Parliamo della difesa del titolo, de Carolis ha dichiarato più volte che non lo spaventerebbe un terzo incontro con il tedesco: "It's no problem, I am a fighter, I fight” ha detto ai microfoni di SkySport. Ma ci sono altri pugili che potrebbero insediare il suo titolo.

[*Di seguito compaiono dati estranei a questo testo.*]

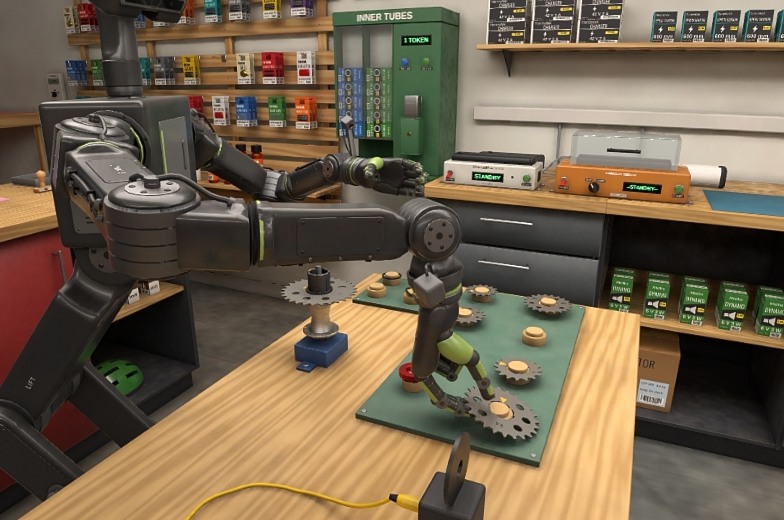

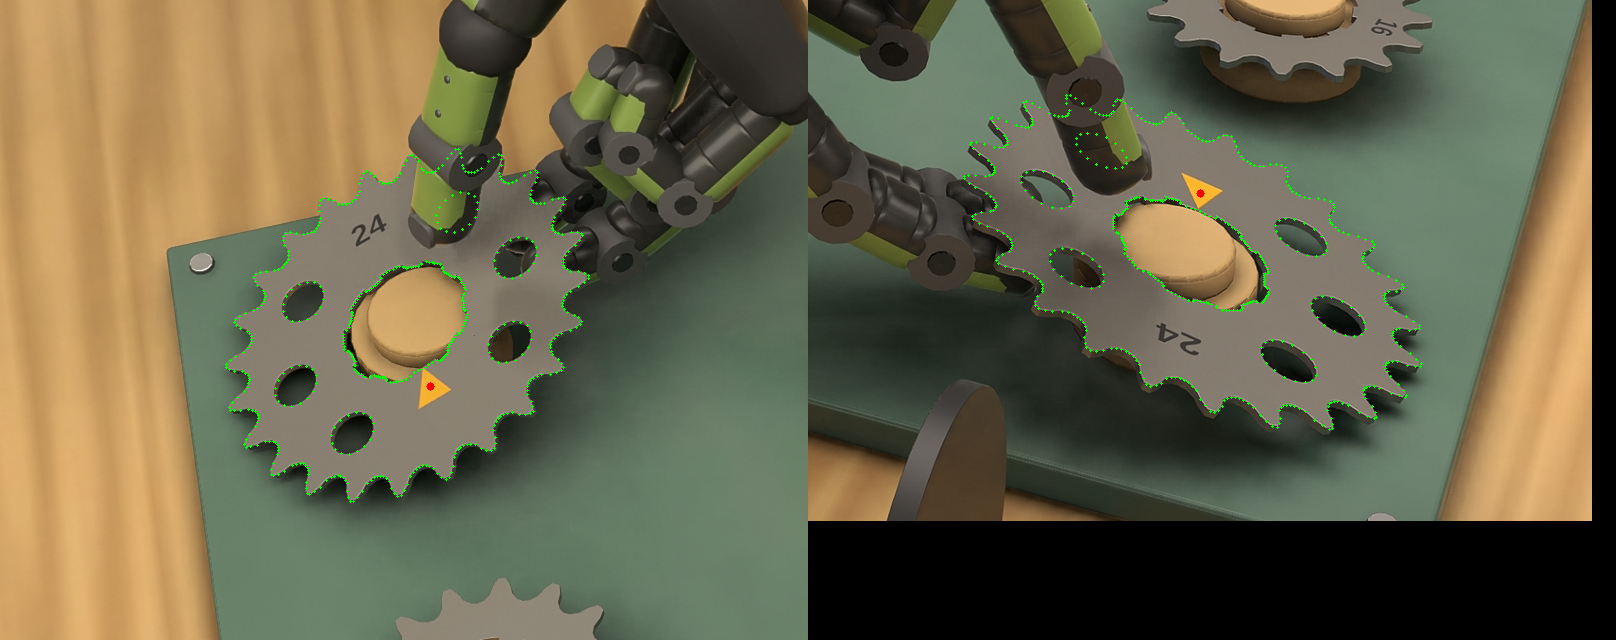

«In Germania non gli è andata giù, cercheranno di rifarsi sicuramente. E di nuovo io dovrò andare lì». Gli chiedo se è impossibile una grande serata di boxe a Roma ma è sconfortato «non c’è una tutela. E tutelarlo non vuol dire per forza combattere in Italia per mantenerlo, ma si tratta di usare la forza del titolo mondiale per veicolare un messaggio. Io devo fare sempre un’impresa per andare fuori a vincere, anche se vado fuori da campione. Le istituzioni dovrebbero, insieme a un organizzatore forte, considerare quello che è successo come un patrimonio. Si può fare, basta la volontà e l’impegno. In Germania c’è un business assurdo. Dì spettatori lì ce ne sono dieci milioni, incollati alla televisione, noi ne facciamo 290.000, capisci la differenza? Serve qualcuno che abbia la capacità di investire, di creare attesa. Senza contare il pubblico agli incontri, gli sponsor. Noi pugili siamo solo un prodotto e il materiale in Italia c’è, abbiamo pugili migliori dei tedeschi, ho visto diciottenni diventare professionisti senza aver disputato nemmeno un incontro da dilettante, cioè solo con un anno di palestra e in Germania diventano dei simboli. La boxe deve ritornare dentro la vita televisiva italiana, nei palinsesti quotidiani, nelle seconde serate. Crei dei personaggi, in questo modo riavvicini i ragazzi allo sport, educhi il pubblico a questo stile, che non si educa con lo spettacolo, ma con il quotidiano, l’educazione viene costruita. Solo così torneremo a essere quello che è ora la Germania, quello che trent’anni fa eravamo noi».

Mentre ci salutiamo mi parla della moglie e dei figli, sorride e allarga gli occhi di nuovo. Mi rendo conto che non c’è veramente altro oltre la boxe e la famiglia. E forse è anche per questo che mi risponde alla domanda sulla paura in quel modo, è fermo in questo il senso del tempo che non ti lascia spazio per fare tutto quello che devi, tutto quello che puoi.

Quando torno a casa mi infilo le cuffiette per risentire l’intervista, e solo in quel momento mi accorgo che anche la nostra conversazione è stata dettata involontariamente dal suono della campana del ring, solo che il registratore l’ha colta, le nostre orecchie invece non ci fanno più caso.